Just three collections from launch and Skiim can count Browns London, Aïshti Lebanon, and Le Bon Marché Paris as luxury retail partners. The early adoption of the brand can be credited to designer Caroline Sciamma-Massenet finding a market niche; the womenswear collection is made entirely of ethically sourced suede and leather. It also helps that the former fashion director of Vogue and CR Fashion Book has the ability to create industry trends that the market innately follows. Her 'pied piper' effect trickles down to consumers from Skiim's network of influencers that includes everyone from celebrities Alexa Chung and Alicia Vikander to influencers Leaf Greener and Violette. Sciamma-Massenet releases two collections yearly as well as one core collection which smartly comprises of ‘Les Classiques.’ Having wholesale open all-year intuitively enables retailers to double their performing sales by placing on demand.
KL: This is now your third collection and you have garnered a large amount of press. I recently saw Madonna and Alexa Chung wearing Skiim.
CS-M: Kylie Minogue, Julia Restoin-Roitfeld and Jourdan Dunn. It's true we have many friends who happen to be influencers. We also have a good PR Agency [Purple] and they’re doing a great job. It also demonstrates our strengths; Skiim is a niche product and is responsibly sourced.
KL: You also have a high profile yourself and the Skiim brand benefits from this. Having worked as Fashion Director of CR Fashion Book and with Vogue and you’re a stylist in your own right. How do you think that this has helped you?
CS-M: I was and am still a stylist. I started at French Vogue. When Carine left the company I then became Editor-at-large at CR Fashion Book. I have a trained eye where products are important to me, as is my style as well. It is easy for me to create these pieces because it is how I dress. I made it and I love it. I am really passionate about it.
KL: When you start to put together a collection do you start with a mood board?
CS-M: I basically do as I would with a photo shoot. I create a mood board with all of my favourite images, the theme and colour palette. I am very inspired by French, English or American actresses from the 60s and 70s. They’re natural beauties, have strong personalities and are very charismatic, so I try to create that essence in the collection. I mostly reference Jane Birkin and Brigitte Bardot in great movies, where they played free spirits. I add a little bit of craziness and lots of leopard, which I love. I like to combine new trends with the past and what is natural.
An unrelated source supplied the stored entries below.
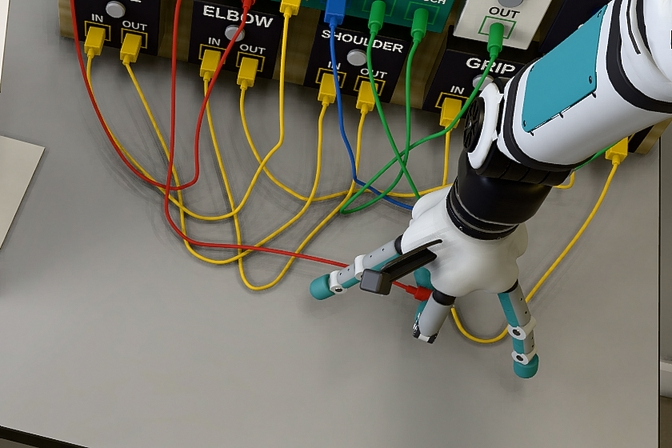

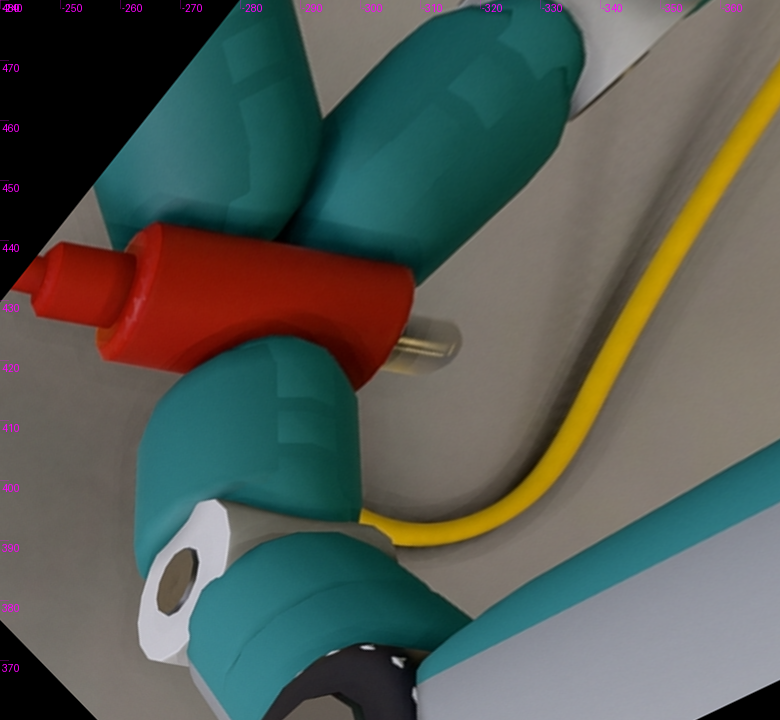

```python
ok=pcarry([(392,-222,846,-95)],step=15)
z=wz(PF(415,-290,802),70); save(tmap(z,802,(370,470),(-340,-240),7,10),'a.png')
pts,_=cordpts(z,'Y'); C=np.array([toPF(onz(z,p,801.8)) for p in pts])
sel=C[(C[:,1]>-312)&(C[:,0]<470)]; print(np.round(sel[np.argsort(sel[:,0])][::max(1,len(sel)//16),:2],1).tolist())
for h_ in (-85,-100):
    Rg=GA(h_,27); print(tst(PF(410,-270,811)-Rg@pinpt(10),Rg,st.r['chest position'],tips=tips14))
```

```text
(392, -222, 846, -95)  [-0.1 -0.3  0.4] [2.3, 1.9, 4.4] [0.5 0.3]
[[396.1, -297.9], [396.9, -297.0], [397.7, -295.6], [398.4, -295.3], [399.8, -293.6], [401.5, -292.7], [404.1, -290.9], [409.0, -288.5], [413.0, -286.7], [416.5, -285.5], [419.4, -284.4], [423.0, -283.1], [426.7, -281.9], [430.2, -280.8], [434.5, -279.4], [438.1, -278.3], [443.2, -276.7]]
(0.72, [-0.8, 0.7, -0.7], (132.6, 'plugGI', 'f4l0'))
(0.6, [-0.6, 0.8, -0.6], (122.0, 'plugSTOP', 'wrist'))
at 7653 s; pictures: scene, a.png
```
KL: The fabrications you use are extremely supple, I am sure they were difficult to source from all parts of the world.
CS-M: It is a big research project for me. I have to travel all over Italy and France to source the leather. Tactile quality comes first and the leather must retain its shape. It is important to have a silky texture to the shirts because I hate to see shirts sit heavily on the body. I always try to check and test the leather first, it must be very fine, thin and luxurious. I enjoy the look of beauty and softness, so it has to be perfect.
KL: I guess the question on a lot of buyers lips will be how do you source the leather in terms of ethical procurement?
CS-M: It mostly comes from the meat industry so I have to ensure its origin because that is very important to me. It is a by-product and it must be chrome free by way of vegetable tanning so that there are no chemicals. All of the dyes used are natural so it is good for the world actually.
KL: You have had such a positive response globally from retailers. You are working with some great ones from Aïshti to Le Bon Marché. How do you feel the market has reacted?
CS-M: I really feel proud because it is quite hard when you start a fashion company. Starting the first season, it was an honour to sell to these prestigious stores from the beginning and they’ve been very supportive to me. I started from scratch, even though I know fashion, I’ve never worked for Balmain or Balenciaga as a Creative Director. They really understood the collection and they continue to come and buy it because they see the progression and the consistency is there. And I try to do my best.
KL: I understand that you’ve made the prices of the leather quite competitive.
CS-M: It is actually. I do a wholesale markup of two instead of three because my type of leather is very expensive. So I’m trying to be more affordable than other brands. It is luxury, but it is still affordable. Buyers really like that because they can see the difference.
KL: If you could visually merchandise this collection for a retailer in store, how would you see the collection sitting?
CS-M: I would love to collaborate with artists. I’m very arty, my vision is all about luxury shapes, structure and bags. I love accessories so I think it makes sense to have a shoes and a bags line. I also appreciate decoration so pillows, sofas and paintings would follow. I would create a destination where SKIIM is the main attraction. It’s all about destination nowadays.
KL: Speaking of lifestyle, it seems your AW'18 collection has an equestrian background?
CS-M: I was raised with horses, my uncle was a jockey-trainer and I was doing it all my life until I became a model. I just wanted to create the colour palette of grass, mustard, burgundy, rust and nature. My collection is intuitively called ‘Cross Country’. The metallic elements are a spray on bronze leather that was laser cut. There are items that feel like silk but are actually leather because of the leather shave. It’s so comfortable to have supple leather beside the skin because it feels light. It’s all very easy.